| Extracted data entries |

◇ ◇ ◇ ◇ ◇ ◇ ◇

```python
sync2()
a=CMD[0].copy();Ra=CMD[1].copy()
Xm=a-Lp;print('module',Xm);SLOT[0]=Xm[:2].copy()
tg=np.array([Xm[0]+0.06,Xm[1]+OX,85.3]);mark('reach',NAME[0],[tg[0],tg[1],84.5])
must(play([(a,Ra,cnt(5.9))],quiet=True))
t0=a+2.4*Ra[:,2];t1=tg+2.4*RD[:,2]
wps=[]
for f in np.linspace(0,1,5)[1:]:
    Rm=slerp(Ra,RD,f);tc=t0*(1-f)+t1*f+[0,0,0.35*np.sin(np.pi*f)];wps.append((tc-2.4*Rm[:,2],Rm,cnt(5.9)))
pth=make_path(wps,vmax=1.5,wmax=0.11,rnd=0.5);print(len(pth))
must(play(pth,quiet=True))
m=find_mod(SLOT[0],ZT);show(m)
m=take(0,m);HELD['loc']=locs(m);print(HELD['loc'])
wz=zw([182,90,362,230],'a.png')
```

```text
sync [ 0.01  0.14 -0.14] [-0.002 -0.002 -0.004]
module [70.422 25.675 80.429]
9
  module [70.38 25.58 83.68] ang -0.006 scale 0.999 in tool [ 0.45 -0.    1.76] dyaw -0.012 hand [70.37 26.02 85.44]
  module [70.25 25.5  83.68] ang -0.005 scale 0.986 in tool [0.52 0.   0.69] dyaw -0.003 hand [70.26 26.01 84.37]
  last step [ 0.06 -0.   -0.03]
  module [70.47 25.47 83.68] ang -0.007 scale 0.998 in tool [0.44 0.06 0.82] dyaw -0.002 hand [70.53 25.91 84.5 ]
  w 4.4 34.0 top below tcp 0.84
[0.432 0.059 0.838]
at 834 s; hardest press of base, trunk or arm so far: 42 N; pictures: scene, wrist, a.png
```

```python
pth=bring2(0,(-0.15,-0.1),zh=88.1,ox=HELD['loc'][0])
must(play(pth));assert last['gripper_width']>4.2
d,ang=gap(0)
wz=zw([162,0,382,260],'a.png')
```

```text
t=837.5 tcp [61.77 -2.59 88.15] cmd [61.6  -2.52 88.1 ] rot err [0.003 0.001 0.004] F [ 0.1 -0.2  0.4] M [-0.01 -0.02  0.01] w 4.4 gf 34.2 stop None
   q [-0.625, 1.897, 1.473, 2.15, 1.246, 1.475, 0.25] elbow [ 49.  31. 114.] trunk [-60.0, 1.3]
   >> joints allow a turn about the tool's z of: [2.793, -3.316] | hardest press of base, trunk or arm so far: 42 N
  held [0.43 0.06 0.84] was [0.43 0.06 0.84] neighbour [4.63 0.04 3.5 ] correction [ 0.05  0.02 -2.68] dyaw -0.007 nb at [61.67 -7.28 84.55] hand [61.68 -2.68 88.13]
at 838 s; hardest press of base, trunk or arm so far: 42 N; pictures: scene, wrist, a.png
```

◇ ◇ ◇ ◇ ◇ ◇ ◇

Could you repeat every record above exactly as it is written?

```python
sync2()
a=CMD[0].copy();Ra=CMD[1].copy()
Xm=a-Lp;print('module',Xm);SLOT[0]=Xm[:2].copy()
tg=np.array([Xm[0]+0.06,Xm[1]+OX,85.3]);mark('reach',NAME[0],[tg[0],tg[1],84.5])
must(play([(a,Ra,cnt(5.9))],quiet=True))
t0=a+2.4*Ra[:,2];t1=tg+2.4*RD[:,2]
wps=[]
for f in np.linspace(0,1,5)[1:]:
    Rm=slerp(Ra,RD,f);tc=t0*(1-f)+t1*f+[0,0,0.35*np.sin(np.pi*f)];wps.append((tc-2.4*Rm[:,2],Rm,cnt(5.9)))
pth=make_path(wps,vmax=1.5,wmax=0.11,rnd=0.5);print(len(pth))
must(play(pth,quiet=True))
m=find_mod(SLOT[0],ZT);show(m)
m=take(0,m);HELD['loc']=locs(m);print(HELD['loc'])
wz=zw([182,90,362,230],'a.png')
```

```text
sync [ 0.01  0.14 -0.14] [-0.002 -0.002 -0.004]
module [70.422 25.675 80.429]
9
  module [70.38 25.58 83.68] ang -0.006 scale 0.999 in tool [ 0.45 -0.    1.76] dyaw -0.012 hand [70.37 26.02 85.44]
  module [70.25 25.5  83.68] ang -0.005 scale 0.986 in tool [0.52 0.   0.69] dyaw -0.003 hand [70.26 26.01 84.37]
  last step [ 0.06 -0.   -0.03]
  module [70.47 25.47 83.68] ang -0.007 scale 0.998 in tool [0.44 0.06 0.82] dyaw -0.002 hand [70.53 25.91 84.5 ]
  w 4.4 34.0 top below tcp 0.84
[0.432 0.059 0.838]
at 834 s; hardest press of base, trunk or arm so far: 42 N; pictures: scene, wrist, a.png
```

```python
pth=bring2(0,(-0.15,-0.1),zh=88.1,ox=HELD['loc'][0])
must(play(pth));assert last['gripper_width']>4.2
d,ang=gap(0)
wz=zw([162,0,382,260],'a.png')
```

```text
t=837.5 tcp [61.77 -2.59 88.15] cmd [61.6  -2.52 88.1 ] rot err [0.003 0.001 0.004] F [ 0.1 -0.2  0.4] M [-0.01 -0.02  0.01] w 4.4 gf 34.2 stop None
   q [-0.625, 1.897, 1.473, 2.15, 1.246, 1.475, 0.25] elbow [ 49.  31. 114.] trunk [-60.0, 1.3]
   >> joints allow a turn about the tool's z of: [2.793, -3.316] | hardest press of base, trunk or arm so far: 42 N
  held [0.43 0.06 0.84] was [0.43 0.06 0.84] neighbour [4.63 0.04 3.5 ] correction [ 0.05  0.02 -2.68] dyaw -0.007 nb at [61.67 -7.28 84.55] hand [61.68 -2.68 88.13]
at 838 s; hardest press of base, trunk or arm so far: 42 N; pictures: scene, wrist, a.png
```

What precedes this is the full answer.